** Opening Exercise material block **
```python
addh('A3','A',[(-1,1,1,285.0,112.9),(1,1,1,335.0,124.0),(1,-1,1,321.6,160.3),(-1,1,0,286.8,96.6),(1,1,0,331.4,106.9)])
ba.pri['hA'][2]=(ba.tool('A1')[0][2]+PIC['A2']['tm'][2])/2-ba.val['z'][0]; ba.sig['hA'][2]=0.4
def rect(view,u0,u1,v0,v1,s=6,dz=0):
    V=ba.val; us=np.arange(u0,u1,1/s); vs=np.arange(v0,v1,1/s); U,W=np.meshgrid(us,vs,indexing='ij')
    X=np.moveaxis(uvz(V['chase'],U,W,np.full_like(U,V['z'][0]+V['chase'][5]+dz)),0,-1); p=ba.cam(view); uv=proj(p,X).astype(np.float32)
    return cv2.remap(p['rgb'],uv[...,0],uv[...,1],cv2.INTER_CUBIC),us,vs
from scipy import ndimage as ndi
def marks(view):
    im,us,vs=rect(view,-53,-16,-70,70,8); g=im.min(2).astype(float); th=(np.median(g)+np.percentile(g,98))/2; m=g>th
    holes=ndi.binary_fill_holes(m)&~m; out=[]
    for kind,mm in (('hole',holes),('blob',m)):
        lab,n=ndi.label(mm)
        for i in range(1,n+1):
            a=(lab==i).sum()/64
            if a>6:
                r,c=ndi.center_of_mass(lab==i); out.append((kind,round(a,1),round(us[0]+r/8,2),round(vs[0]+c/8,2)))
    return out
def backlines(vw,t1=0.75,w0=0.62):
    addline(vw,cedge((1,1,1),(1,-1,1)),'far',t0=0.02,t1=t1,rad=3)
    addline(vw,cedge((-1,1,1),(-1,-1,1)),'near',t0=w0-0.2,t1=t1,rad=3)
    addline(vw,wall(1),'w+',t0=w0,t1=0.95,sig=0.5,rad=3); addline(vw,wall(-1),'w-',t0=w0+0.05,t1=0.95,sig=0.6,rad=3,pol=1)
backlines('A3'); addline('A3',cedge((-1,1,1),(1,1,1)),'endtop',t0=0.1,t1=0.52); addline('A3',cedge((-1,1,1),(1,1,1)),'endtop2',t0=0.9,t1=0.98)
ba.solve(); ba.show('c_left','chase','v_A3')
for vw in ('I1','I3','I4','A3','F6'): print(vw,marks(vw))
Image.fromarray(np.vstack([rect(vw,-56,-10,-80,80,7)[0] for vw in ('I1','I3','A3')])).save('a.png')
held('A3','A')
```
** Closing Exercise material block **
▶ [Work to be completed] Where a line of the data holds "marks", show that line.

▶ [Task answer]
def marks(view):
for vw in ('I1','I3','I4','A3','F6'): print(vw,marks(vw))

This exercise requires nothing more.